Quelle sera la suite ? De toute évidence, le plan Kellogg ne «passera pas» . La Russie ne l’acceptera pas, et Zelensky probablement non plus (même si les Européens s’efforceront de le persuader, dans l’espoir de «prendre Moscou à contre-pied» en présentant la Russie comme le «trouble-fête» incontournable). Selon certaines informations, Zelensky aurait déjà rejeté la disposition relative à la Crimée.
Pour les Européens, l’absence de garanties de sécurité ou de soutien de la part des États-Unis pourrait s’avérer fatale à leur aspiration à déployer des troupes en Ukraine dans le cadre d’un cessez-le-feu.
Trump va-t-il vraiment se désengager de l’Ukraine ? Cela semble peu probable, étant donné que les dirigeants néoconservateurs américains diront à Trump que cela affaiblirait le discours américain sur «la paix par la force». Trump pourrait adopter une posture de soutien «discret» à l’Ukraine, tout en déclarant que «cette guerre n’a jamais été la sienne», alors qu’il cherche à «gagner» sur le front commercial avec la Russie.

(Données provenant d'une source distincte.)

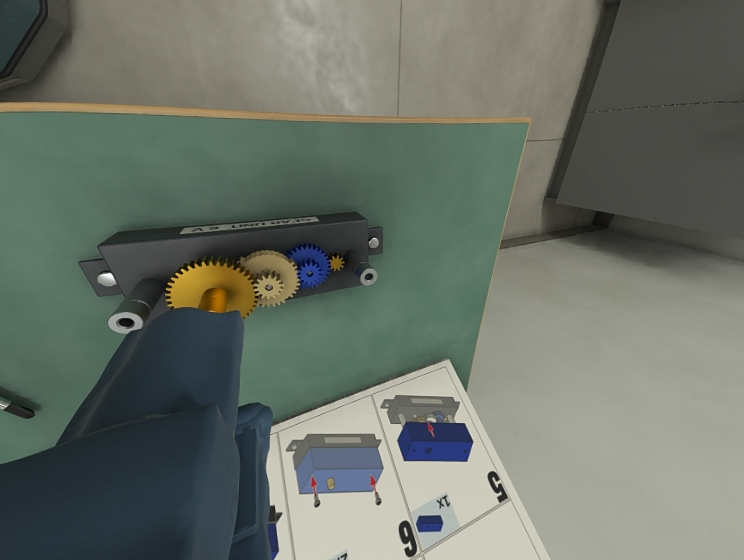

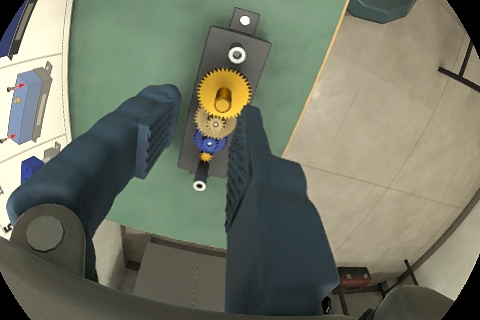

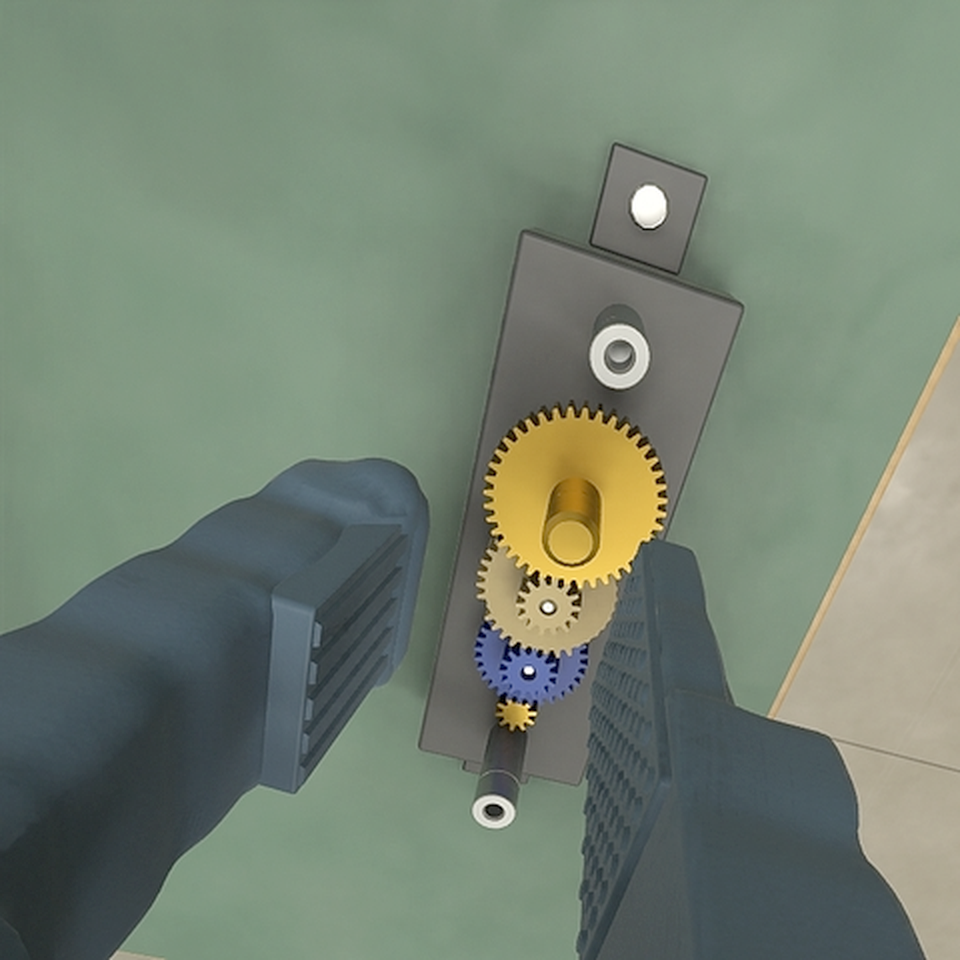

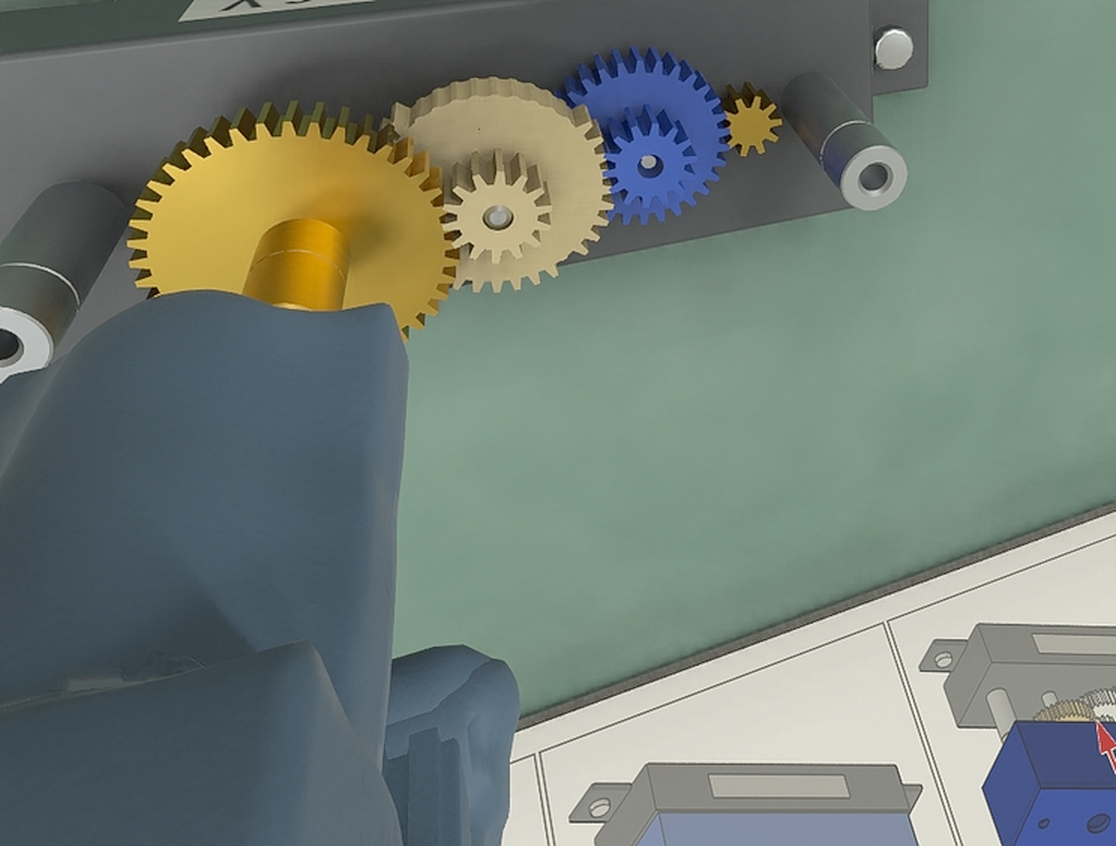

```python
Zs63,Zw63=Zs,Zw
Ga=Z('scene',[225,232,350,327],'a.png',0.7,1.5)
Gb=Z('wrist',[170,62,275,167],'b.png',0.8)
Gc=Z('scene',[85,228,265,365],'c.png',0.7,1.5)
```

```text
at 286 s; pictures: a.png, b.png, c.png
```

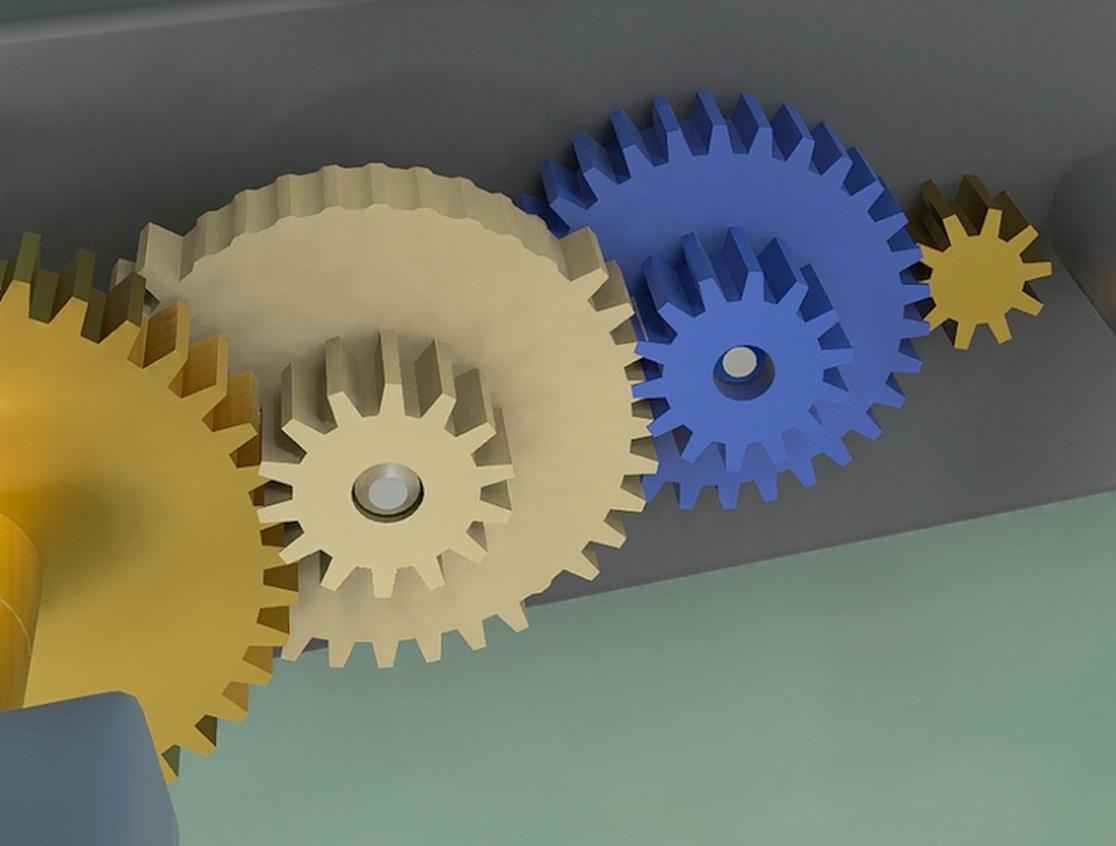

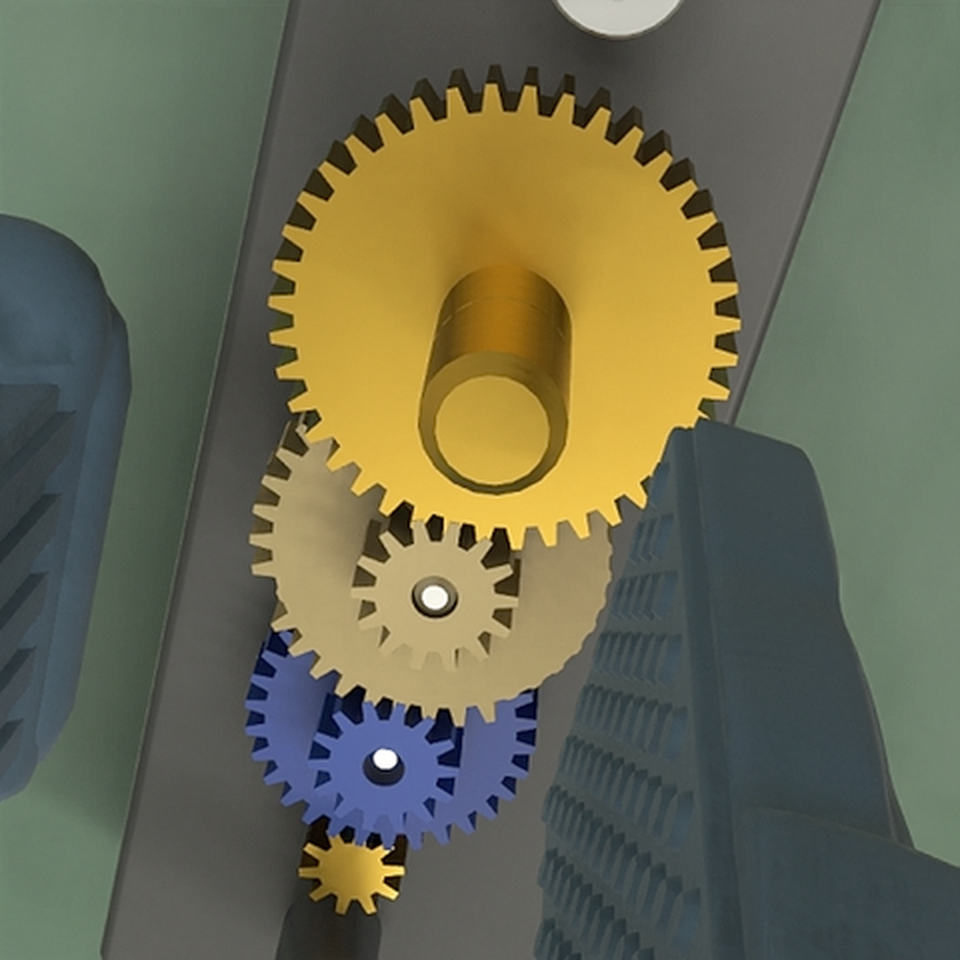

En fin de compte, Kellogg n’a pas bien servi son patron. Les États-Unis ont besoin de relations de travail efficaces avec la Russie. Le contingent Kellogg a contribué à la grave erreur d’appréciation de Trump à l’égard de la Russie. Poutine est un acteur sérieux, qui dit ce qu’il pense et pense ce qu’il dit.
Le colonel Macgregor résume ainsi la situation :
«Trump a tendance à voir le monde à travers le prisme des négociations. [Mettre fin à la guerre en Ukraine] n’est pas une question de négociations. Il s’agit de la vie et de la mort de pays et de peuples. Il n’y a aucun intérêt à conclure un accord à court terme qui élèverait Trump ou son administration à la grandeur. Donald Trump n’aura rien à y gagner personnellement. Cela n’a jamais été le cas».